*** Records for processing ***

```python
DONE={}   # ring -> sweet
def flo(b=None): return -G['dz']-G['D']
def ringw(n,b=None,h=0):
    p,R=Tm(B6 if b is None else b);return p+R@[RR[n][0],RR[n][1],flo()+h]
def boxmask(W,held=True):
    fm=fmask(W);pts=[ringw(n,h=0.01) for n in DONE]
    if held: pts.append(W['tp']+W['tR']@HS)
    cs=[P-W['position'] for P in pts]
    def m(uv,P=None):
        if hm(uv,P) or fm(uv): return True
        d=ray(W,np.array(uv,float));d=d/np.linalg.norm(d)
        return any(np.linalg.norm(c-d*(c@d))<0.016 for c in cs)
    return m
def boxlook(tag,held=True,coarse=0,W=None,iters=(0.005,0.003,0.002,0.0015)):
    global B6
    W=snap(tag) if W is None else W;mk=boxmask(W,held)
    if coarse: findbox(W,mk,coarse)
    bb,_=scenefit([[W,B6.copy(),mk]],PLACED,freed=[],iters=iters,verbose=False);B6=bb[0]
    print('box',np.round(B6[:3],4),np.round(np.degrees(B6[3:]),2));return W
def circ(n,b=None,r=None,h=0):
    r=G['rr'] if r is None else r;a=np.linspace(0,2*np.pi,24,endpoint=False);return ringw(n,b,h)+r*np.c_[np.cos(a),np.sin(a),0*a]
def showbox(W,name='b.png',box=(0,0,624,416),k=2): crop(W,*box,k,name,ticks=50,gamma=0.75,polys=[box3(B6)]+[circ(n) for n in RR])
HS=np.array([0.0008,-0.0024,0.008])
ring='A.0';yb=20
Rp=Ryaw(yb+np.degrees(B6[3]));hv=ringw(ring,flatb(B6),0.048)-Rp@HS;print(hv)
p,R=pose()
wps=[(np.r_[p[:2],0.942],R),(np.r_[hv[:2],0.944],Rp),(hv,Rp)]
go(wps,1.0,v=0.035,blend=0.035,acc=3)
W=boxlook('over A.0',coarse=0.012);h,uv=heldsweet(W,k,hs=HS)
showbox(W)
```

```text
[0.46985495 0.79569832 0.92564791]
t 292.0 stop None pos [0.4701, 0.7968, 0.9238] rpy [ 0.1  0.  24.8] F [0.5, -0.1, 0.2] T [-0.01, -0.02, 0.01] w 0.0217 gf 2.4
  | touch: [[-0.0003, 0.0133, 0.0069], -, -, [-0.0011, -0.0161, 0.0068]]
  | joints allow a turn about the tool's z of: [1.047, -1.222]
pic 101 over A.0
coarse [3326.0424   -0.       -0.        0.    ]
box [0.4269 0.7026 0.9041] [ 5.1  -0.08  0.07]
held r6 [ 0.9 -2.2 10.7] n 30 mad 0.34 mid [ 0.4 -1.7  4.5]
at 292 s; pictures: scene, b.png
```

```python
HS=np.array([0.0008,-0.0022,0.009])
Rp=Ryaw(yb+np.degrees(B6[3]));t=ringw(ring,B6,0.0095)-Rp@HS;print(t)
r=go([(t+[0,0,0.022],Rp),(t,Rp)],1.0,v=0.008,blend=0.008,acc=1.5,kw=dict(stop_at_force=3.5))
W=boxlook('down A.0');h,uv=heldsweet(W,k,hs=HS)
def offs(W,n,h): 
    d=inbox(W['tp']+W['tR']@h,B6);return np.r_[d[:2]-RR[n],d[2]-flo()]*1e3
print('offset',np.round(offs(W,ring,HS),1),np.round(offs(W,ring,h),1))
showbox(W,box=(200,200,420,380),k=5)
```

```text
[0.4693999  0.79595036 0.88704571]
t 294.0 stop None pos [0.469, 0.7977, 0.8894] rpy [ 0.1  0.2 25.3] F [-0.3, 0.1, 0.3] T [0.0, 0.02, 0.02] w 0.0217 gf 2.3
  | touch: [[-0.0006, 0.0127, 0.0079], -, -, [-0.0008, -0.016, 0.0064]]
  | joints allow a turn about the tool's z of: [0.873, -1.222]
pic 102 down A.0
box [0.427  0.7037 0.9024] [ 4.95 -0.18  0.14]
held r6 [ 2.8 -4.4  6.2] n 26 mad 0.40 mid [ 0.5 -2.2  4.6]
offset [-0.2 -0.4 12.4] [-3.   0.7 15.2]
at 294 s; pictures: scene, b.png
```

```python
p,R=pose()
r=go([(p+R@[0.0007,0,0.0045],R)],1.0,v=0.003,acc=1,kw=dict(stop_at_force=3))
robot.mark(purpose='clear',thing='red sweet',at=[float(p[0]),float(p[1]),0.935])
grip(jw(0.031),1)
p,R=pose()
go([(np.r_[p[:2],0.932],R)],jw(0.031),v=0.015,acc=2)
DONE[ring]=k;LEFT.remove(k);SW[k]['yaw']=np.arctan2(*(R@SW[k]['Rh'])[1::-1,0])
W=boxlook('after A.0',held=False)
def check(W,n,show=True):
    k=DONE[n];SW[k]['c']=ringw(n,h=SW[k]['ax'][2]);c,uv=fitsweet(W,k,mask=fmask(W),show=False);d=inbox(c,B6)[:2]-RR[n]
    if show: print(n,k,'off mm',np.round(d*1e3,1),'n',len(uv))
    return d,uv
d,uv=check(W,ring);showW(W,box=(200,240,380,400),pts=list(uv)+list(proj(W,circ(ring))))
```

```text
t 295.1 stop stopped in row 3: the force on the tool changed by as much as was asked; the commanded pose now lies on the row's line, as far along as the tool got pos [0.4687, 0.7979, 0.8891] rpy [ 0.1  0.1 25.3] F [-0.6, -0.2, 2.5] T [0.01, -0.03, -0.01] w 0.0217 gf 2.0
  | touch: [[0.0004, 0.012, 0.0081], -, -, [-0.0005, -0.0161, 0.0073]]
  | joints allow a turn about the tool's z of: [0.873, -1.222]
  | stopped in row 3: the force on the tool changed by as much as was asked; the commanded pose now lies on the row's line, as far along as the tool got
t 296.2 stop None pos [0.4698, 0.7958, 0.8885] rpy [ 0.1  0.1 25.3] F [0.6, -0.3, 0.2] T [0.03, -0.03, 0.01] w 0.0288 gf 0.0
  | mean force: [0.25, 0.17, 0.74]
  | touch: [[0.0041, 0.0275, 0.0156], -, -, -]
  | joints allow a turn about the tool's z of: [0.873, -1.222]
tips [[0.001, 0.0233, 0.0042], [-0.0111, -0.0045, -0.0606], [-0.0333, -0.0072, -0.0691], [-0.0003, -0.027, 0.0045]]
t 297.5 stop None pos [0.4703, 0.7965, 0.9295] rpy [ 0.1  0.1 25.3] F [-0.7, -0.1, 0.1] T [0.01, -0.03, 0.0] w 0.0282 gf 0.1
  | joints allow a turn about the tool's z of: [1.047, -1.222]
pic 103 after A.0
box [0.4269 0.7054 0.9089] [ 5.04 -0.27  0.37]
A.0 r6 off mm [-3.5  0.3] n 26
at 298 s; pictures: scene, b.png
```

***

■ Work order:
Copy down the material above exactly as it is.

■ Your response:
```python
DONE={}   # ring -> sweet
def flo(b=None): return -G['dz']-G['D']
def ringw(n,b=None,h=0):
    p,R=Tm(B6 if b is None else b);return p+R@[RR[n][0],RR[n][1],flo()+h]
def boxmask(W,held=True):
    fm=fmask(W);pts=[ringw(n,h=0.01) for n in DONE]
    if held: pts.append(W['tp']+W['tR']@HS)
    cs=[P-W['position'] for P in pts]
    def m(uv,P=None):
        if hm(uv,P) or fm(uv): return True
        d=ray(W,np.array(uv,float));d=d/np.linalg.norm(d)
        return any(np.linalg.norm(c-d*(c@d))<0.016 for c in cs)
    return m
def boxlook(tag,held=True,coarse=0,W=None,iters=(0.005,0.003,0.002,0.0015)):
    global B6
    W=snap(tag) if W is None else W;mk=boxmask(W,held)
    if coarse: findbox(W,mk,coarse)
    bb,_=scenefit([[W,B6.copy(),mk]],PLACED,freed=[],iters=iters,verbose=False);B6=bb[0]
    print('box',np.round(B6[:3],4),np.round(np.degrees(B6[3:]),2));return W
def circ(n,b=None,r=None,h=0):
    r=G['rr'] if r is None else r;a=np.linspace(0,2*np.pi,24,endpoint=False);return ringw(n,b,h)+r*np.c_[np.cos(a),np.sin(a),0*a]
def showbox(W,name='b.png',box=(0,0,624,416),k=2): crop(W,*box,k,name,ticks=50,gamma=0.75,polys=[box3(B6)]+[circ(n) for n in RR])
HS=np.array([0.0008,-0.0024,0.008])
ring='A.0';yb=20
Rp=Ryaw(yb+np.degrees(B6[3]));hv=ringw(ring,flatb(B6),0.048)-Rp@HS;print(hv)
p,R=pose()
wps=[(np.r_[p[:2],0.942],R),(np.r_[hv[:2],0.944],Rp),(hv,Rp)]
go(wps,1.0,v=0.035,blend=0.035,acc=3)
W=boxlook('over A.0',coarse=0.012);h,uv=heldsweet(W,k,hs=HS)
showbox(W)
```

```text
[0.46985495 0.79569832 0.92564791]
t 292.0 stop None pos [0.4701, 0.7968, 0.9238] rpy [ 0.1  0.  24.8] F [0.5, -0.1, 0.2] T [-0.01, -0.02, 0.01] w 0.0217 gf 2.4
  | touch: [[-0.0003, 0.0133, 0.0069], -, -, [-0.0011, -0.0161, 0.0068]]
  | joints allow a turn about the tool's z of: [1.047, -1.222]
pic 101 over A.0
coarse [3326.0424   -0.       -0.        0.    ]
box [0.4269 0.7026 0.9041] [ 5.1  -0.08  0.07]
held r6 [ 0.9 -2.2 10.7] n 30 mad 0.34 mid [ 0.4 -1.7  4.5]
at 292 s; pictures: scene, b.png
```

```python
HS=np.array([0.0008,-0.0022,0.009])
Rp=Ryaw(yb+np.degrees(B6[3]));t=ringw(ring,B6,0.0095)-Rp@HS;print(t)
r=go([(t+[0,0,0.022],Rp),(t,Rp)],1.0,v=0.008,blend=0.008,acc=1.5,kw=dict(stop_at_force=3.5))
W=boxlook('down A.0');h,uv=heldsweet(W,k,hs=HS)
def offs(W,n,h): 
    d=inbox(W['tp']+W['tR']@h,B6);return np.r_[d[:2]-RR[n],d[2]-flo()]*1e3
print('offset',np.round(offs(W,ring,HS),1),np.round(offs(W,ring,h),1))
showbox(W,box=(200,200,420,380),k=5)
```

```text
[0.4693999  0.79595036 0.88704571]
t 294.0 stop None pos [0.469, 0.7977, 0.8894] rpy [ 0.1  0.2 25.3] F [-0.3, 0.1, 0.3] T [0.0, 0.02, 0.02] w 0.0217 gf 2.3
  | touch: [[-0.0006, 0.0127, 0.0079], -, -, [-0.0008, -0.016, 0.0064]]
  | joints allow a turn about the tool's z of: [0.873, -1.222]
pic 102 down A.0
box [0.427  0.7037 0.9024] [ 4.95 -0.18  0.14]
held r6 [ 2.8 -4.4  6.2] n 26 mad 0.40 mid [ 0.5 -2.2  4.6]
offset [-0.2 -0.4 12.4] [-3.   0.7 15.2]
at 294 s; pictures: scene, b.png
```

```python
p,R=pose()
r=go([(p+R@[0.0007,0,0.0045],R)],1.0,v=0.003,acc=1,kw=dict(stop_at_force=3))
robot.mark(purpose='clear',thing='red sweet',at=[float(p[0]),float(p[1]),0.935])
grip(jw(0.031),1)
p,R=pose()
go([(np.r_[p[:2],0.932],R)],jw(0.031),v=0.015,acc=2)
DONE[ring]=k;LEFT.remove(k);SW[k]['yaw']=np.arctan2(*(R@SW[k]['Rh'])[1::-1,0])
W=boxlook('after A.0',held=False)
def check(W,n,show=True):
    k=DONE[n];SW[k]['c']=ringw(n,h=SW[k]['ax'][2]);c,uv=fitsweet(W,k,mask=fmask(W),show=False);d=inbox(c,B6)[:2]-RR[n]
    if show: print(n,k,'off mm',np.round(d*1e3,1),'n',len(uv))
    return d,uv
d,uv=check(W,ring);showW(W,box=(200,240,380,400),pts=list(uv)+list(proj(W,circ(ring))))
```

```text
t 295.1 stop stopped in row 3: the force on the tool changed by as much as was asked; the commanded pose now lies on the row's line, as far along as the tool got pos [0.4687, 0.7979, 0.8891] rpy [ 0.1  0.1 25.3] F [-0.6, -0.2, 2.5] T [0.01, -0.03, -0.01] w 0.0217 gf 2.0
  | touch: [[0.0004, 0.012, 0.0081], -, -, [-0.0005, -0.0161, 0.0073]]
  | joints allow a turn about the tool's z of: [0.873, -1.222]
  | stopped in row 3: the force on the tool changed by as much as was asked; the commanded pose now lies on the row's line, as far along as the tool got
t 296.2 stop None pos [0.4698, 0.7958, 0.8885] rpy [ 0.1  0.1 25.3] F [0.6, -0.3, 0.2] T [0.03, -0.03, 0.01] w 0.0288 gf 0.0
  | mean force: [0.25, 0.17, 0.74]
  | touch: [[0.0041, 0.0275, 0.0156], -, -, -]
  | joints allow a turn about the tool's z of: [0.873, -1.222]
tips [[0.001, 0.0233, 0.0042], [-0.0111, -0.0045, -0.0606], [-0.0333, -0.0072, -0.0691], [-0.0003, -0.027, 0.0045]]
t 297.5 stop None pos [0.4703, 0.7965, 0.9295] rpy [ 0.1  0.1 25.3] F [-0.7, -0.1, 0.1] T [0.01, -0.03, 0.0] w 0.0282 gf 0.1
  | joints allow a turn about the tool's z of: [1.047, -1.222]
pic 103 after A.0
box [0.4269 0.7054 0.9089] [ 5.04 -0.27  0.37]
A.0 r6 off mm [-3.5  0.3] n 26
at 298 s; pictures: scene, b.png
```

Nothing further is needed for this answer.